Over the last few months we’ve been investigating how GOV.UK Verify might effectively be extended to local authorities, and we recently provided the results of our first discovery events.

We are now able to move onto the next stage, as we have our vision and preliminary plans to develop working examples of GOV.UK Verify in local authorities. This blog post will outline the commitments and resources that local councils will need to participate in our pilots, in addition to outlining what GDS will contribute.

If you’re reading this from a local authority, and your council can meet our project timelines and fulfil the requirements, we’d like to hear from you. We'll support all eligible councils through the process of connecting to GOV.UK Verify. Further information on how to participate is at the bottom of this blog post.

Our vision for #VerifyLocal pilots

Our plan is to work with as many councils as we can to meet our requirements and transform each pilot service from end-to-end. Councils will commit to collaboratively redesigning the local service to make it as great as it can be, using common standards and GOV.UK Verify. GDS will support the process with service design, user research and technical guidance, business case development, and project coordination.

So we’re asking a lot of questions up front. This is because it’s important to make sure that those who invest their time and effort in piloting GOV.UK Verify will have the capacity to maintain it, and be able to use it as a tool for transforming other council services afterwards.

GOV.UK Verify accounts will be free to councils that participate for the duration of the pilot. We aim to use the pilots to develop a commercial model that works for local authorities using the service. We also aim to develop business cases that anyone in the public sector can use to support their service transformation initiatives. (View our first iteration business cases.)
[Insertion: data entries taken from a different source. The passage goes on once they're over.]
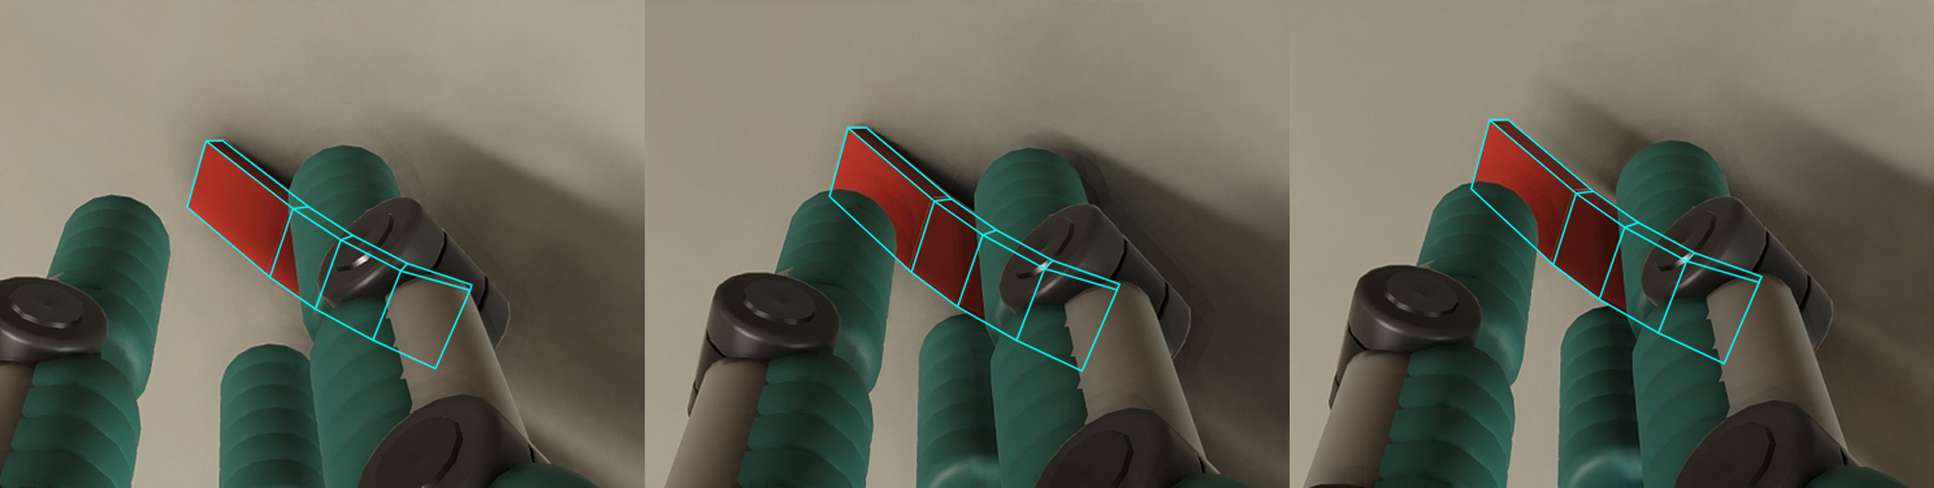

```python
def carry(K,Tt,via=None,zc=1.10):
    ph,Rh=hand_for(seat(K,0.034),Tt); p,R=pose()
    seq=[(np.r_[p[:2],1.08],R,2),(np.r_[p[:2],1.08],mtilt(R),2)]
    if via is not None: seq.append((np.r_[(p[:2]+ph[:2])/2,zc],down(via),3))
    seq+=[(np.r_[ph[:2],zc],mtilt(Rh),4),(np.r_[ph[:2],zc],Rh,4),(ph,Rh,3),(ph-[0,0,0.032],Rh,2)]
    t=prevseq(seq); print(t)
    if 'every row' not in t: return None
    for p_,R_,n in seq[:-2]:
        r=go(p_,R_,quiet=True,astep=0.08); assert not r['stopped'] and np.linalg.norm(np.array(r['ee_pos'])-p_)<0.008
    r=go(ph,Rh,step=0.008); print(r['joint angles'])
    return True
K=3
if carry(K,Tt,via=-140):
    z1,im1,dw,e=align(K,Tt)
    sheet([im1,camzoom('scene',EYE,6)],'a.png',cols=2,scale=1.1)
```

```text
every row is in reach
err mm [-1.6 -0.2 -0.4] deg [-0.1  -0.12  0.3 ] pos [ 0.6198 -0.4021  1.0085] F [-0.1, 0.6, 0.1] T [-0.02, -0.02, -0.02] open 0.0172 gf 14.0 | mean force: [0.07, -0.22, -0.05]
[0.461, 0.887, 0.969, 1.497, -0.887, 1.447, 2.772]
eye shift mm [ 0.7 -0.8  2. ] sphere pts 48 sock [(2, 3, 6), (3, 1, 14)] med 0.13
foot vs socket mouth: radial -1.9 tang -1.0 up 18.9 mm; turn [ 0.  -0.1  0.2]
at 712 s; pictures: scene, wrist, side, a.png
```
We’re starting with 2 pilot projects

After consulting broadly with the sector, we’ve decided to start with older people’s concessionary travel and residents’ parking permit services. This is because they are services that lots of local authorities are looking to transform, and both could benefit from using GOV.UK Verify. This analysis was based on joint GDS, DVLA and local authority discovery events in July 2016. DVLA will continue to work with GDS on these pilots to inform services it is building, although DVLA timelines will mean it cannot commence technical work during the piloting phase.

We’re likely to focus on the first-time application for these services, but participating councils will get to collectively decide their highest priority at the beginning of the project.

We hope to support all eligible councils through a fast-paced, delivery-focused and agile process that produces minimal viable products. This will range from a business case that everyone involved can use to demonstrate the value of whole service transformation, to working services in private beta at each local authority.

Councils interested in working with us can use our discovery research on concessionary travel and parking permits to help make the case to partner with us.

What councils will need to participate - a summary

The complete summary of project activities and participation requirements is in this brief project agreement. In summary, councils will need to commit to the following kinds of activities:

  1. Participation: A council team – comprising a single point of contact, and relevant representatives from technical, web, information security, customer services, and parking/concessionary travel services – must commit to all events, activities and deadlines in the project plan
  2. Transparency: Agree to work in the open, sharing lessons learnt and contributing information to support the common business case for service transformation
  3. End to end digital service: Commit to building a service that upholds the principles of the GDS Service Standard
  4. Openness: Councils (and any relevant suppliers) agree that the products created as part of the project remain open source
  5. Standards: Commit in principle to implement GOV.UK Verify in accordance with the Technology Code of Practice, the Identity Assurance Principles and the Code of Interoperability. We’ll need to adapt these procedures to work for local government and we’ll use the pilots to agree new terms that work, and ensure a safe and secure connection to our hub.
  6. Ownership: Councils must manage the service in-house and have the ability to change any part of the service, from web forms to customer relationship management (CRM) systems, throughout the project period. If suppliers are required to make these changes, councils need their commitment to working within the terms of the pilot.
  7. Senior buy-in: A second senior manager, including the chief information security officer, or senior information risk owner (SIRO) must sign up to the project agreement. It’s not a legally binding commitment, but we need evidence that there’s enough communication and buy-in across the council to avoid any unexpected obstacles at a later stage.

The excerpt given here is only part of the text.